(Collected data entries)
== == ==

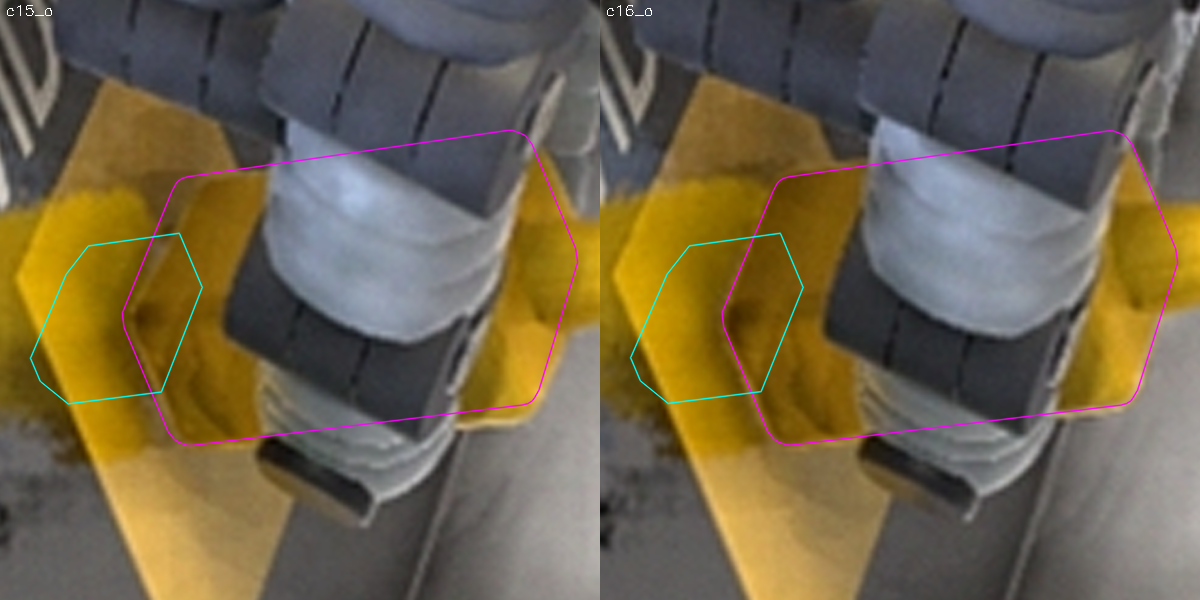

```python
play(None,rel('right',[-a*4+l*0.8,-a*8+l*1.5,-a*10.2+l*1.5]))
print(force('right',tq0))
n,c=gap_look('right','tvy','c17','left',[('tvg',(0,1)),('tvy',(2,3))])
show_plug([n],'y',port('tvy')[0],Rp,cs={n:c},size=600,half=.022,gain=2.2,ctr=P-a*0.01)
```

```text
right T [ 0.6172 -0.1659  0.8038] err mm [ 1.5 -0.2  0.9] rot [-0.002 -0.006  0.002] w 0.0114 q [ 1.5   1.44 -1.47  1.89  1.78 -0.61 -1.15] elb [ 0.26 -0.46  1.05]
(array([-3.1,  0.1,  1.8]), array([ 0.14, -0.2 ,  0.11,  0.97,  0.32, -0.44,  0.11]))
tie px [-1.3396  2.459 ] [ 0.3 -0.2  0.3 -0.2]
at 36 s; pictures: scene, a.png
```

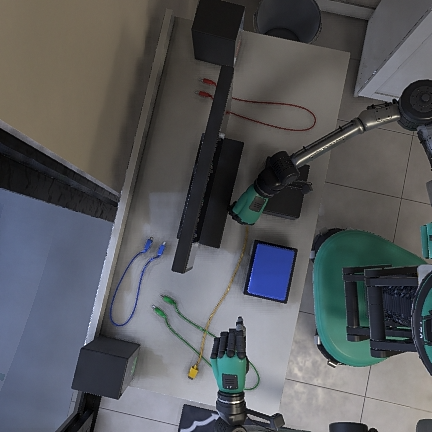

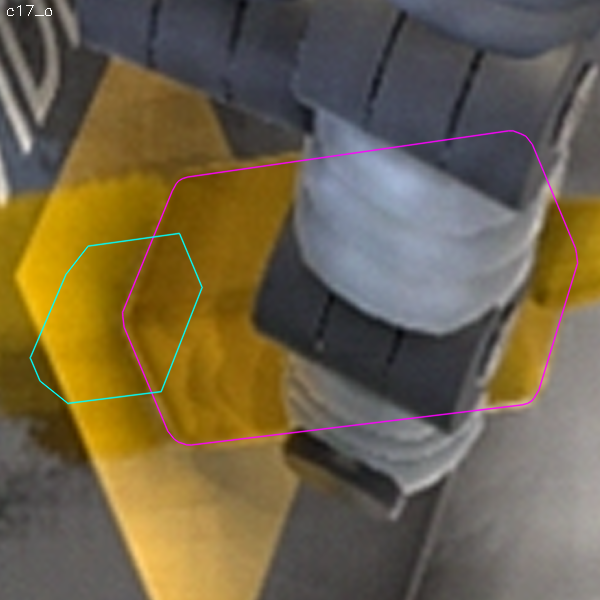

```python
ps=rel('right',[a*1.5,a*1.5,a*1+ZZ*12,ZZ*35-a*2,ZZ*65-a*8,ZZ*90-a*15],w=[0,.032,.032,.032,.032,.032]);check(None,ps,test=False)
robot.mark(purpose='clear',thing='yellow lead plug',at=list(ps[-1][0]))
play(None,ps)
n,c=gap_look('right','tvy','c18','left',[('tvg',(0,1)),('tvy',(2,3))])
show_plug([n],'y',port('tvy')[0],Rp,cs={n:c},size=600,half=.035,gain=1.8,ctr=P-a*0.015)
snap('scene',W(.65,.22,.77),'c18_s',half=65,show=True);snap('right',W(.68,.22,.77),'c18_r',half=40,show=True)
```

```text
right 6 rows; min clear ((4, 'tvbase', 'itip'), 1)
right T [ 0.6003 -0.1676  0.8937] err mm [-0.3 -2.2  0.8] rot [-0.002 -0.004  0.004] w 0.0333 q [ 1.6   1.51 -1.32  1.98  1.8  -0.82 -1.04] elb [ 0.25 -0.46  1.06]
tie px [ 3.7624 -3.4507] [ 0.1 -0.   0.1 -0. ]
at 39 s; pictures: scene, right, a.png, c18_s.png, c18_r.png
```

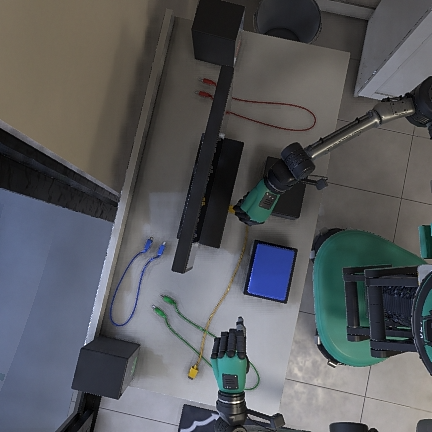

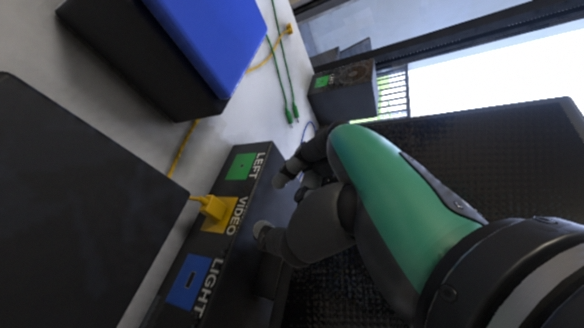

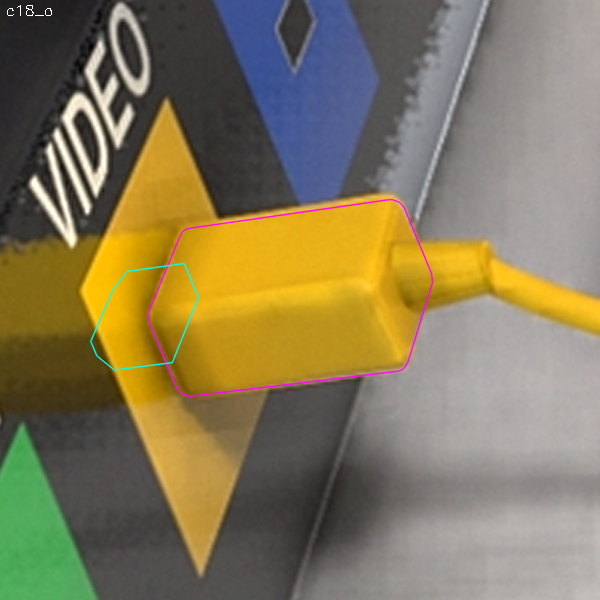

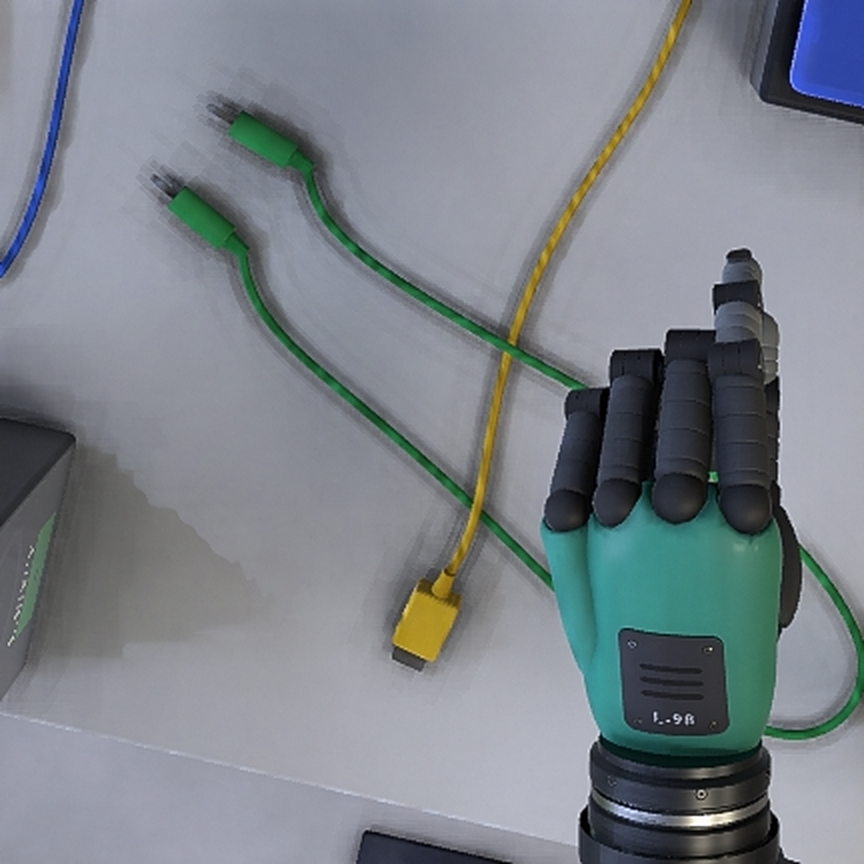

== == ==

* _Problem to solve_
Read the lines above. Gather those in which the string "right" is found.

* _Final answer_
play(None,rel('right',[-a*4+l*0.8,-a*8+l*1.5,-a*10.2+l*1.5]))
print(force('right',tq0))
n,c=gap_look('right','tvy','c17','left',[('tvg',(0,1)),('tvy',(2,3))])
right T [ 0.6172 -0.1659  0.8038] err mm [ 1.5 -0.2  0.9] rot [-0.002 -0.006  0.002] w 0.0114 q [ 1.5   1.44 -1.47  1.89  1.78 -0.61 -1.15] elb [ 0.26 -0.46  1.05]
ps=rel('right',[a*1.5,a*1.5,a*1+ZZ*12,ZZ*35-a*2,ZZ*65-a*8,ZZ*90-a*15],w=[0,.032,.032,.032,.032,.032]);check(None,ps,test=False)
n,c=gap_look('right','tvy','c18','left',[('tvg',(0,1)),('tvy',(2,3))])
snap('scene',W(.65,.22,.77),'c18_s',half=65,show=True);snap('right',W(.68,.22,.77),'c18_r',half=40,show=True)
right 6 rows; min clear ((4, 'tvbase', 'itip'), 1)
right T [ 0.6003 -0.1676  0.8937] err mm [-0.3 -2.2  0.8] rot [-0.002 -0.004  0.004] w 0.0333 q [ 1.6   1.51 -1.32  1.98  1.8  -0.82 -1.04] elb [ 0.25 -0.46  1.06]
at 39 s; pictures: scene, right, a.png, c18_s.png, c18_r.png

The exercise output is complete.